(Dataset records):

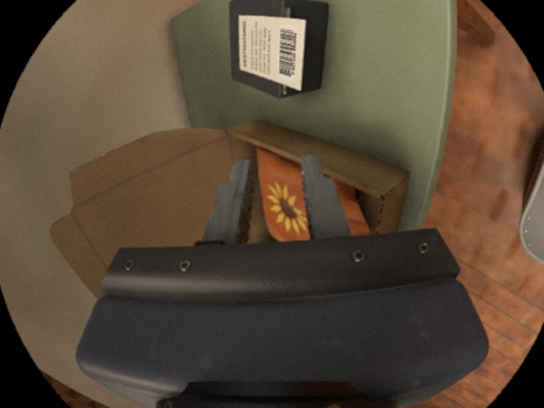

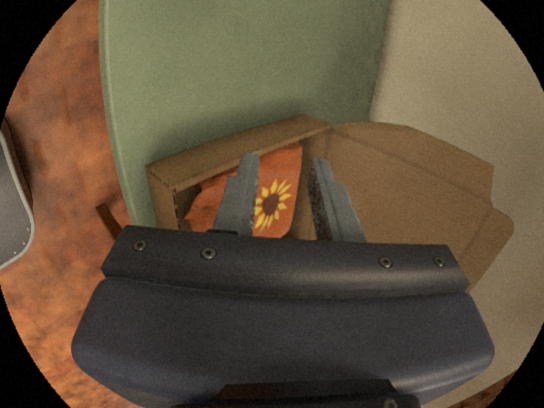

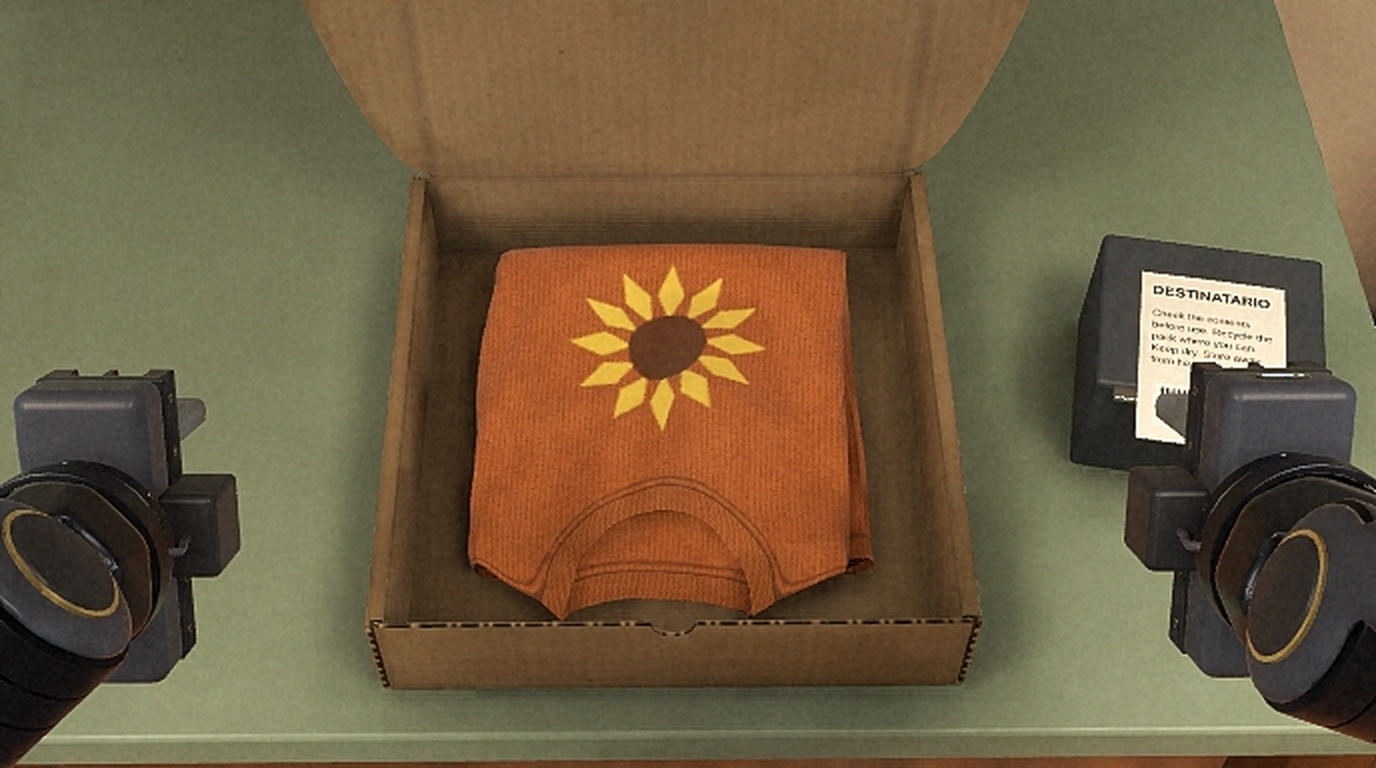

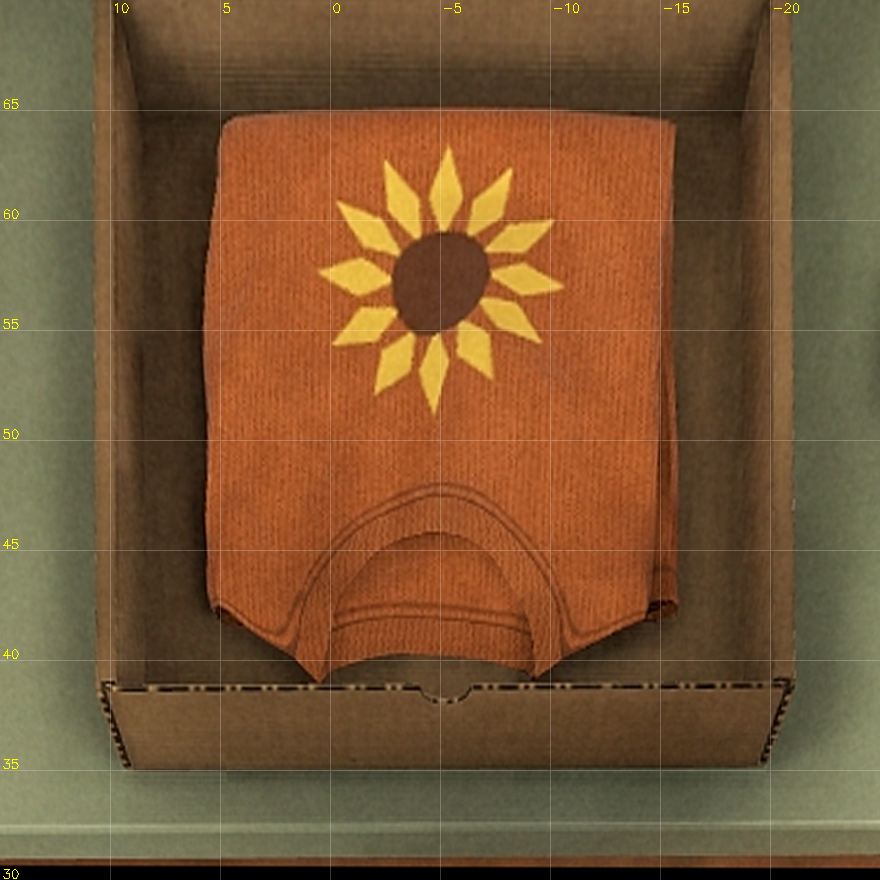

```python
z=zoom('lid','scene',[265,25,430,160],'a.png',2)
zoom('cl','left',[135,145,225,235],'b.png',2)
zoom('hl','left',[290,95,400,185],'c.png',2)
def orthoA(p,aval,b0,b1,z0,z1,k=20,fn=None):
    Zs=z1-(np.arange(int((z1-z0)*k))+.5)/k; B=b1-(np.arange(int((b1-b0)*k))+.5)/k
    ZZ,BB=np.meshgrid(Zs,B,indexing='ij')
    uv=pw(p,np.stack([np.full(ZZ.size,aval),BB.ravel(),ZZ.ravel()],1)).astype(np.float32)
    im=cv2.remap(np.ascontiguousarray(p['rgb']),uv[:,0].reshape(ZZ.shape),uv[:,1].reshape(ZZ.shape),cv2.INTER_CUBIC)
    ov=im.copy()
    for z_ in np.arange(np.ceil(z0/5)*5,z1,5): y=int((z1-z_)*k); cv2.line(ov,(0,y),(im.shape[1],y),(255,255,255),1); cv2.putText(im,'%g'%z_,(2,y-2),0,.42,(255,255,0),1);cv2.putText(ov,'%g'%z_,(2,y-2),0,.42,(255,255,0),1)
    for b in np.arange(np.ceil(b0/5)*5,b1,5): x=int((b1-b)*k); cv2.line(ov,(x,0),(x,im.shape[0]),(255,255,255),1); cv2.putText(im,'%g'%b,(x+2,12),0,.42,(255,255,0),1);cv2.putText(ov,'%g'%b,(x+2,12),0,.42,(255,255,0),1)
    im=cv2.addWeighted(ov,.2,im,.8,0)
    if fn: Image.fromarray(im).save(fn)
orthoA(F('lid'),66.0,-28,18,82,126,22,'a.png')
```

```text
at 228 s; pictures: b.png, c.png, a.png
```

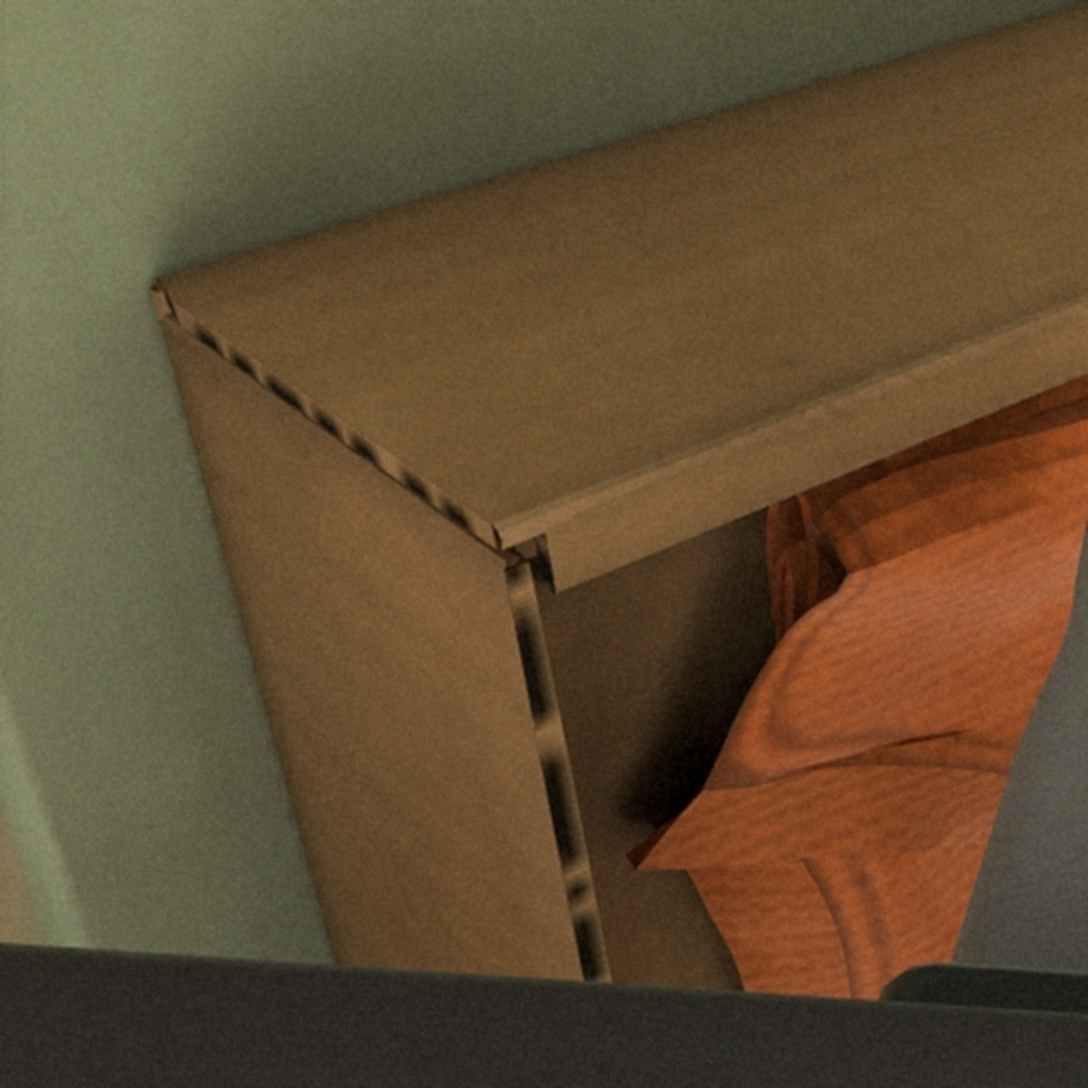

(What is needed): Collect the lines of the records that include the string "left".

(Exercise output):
zoom('cl','left',[135,145,225,235],'b.png',2)
zoom('hl','left',[290,95,400,185],'c.png',2)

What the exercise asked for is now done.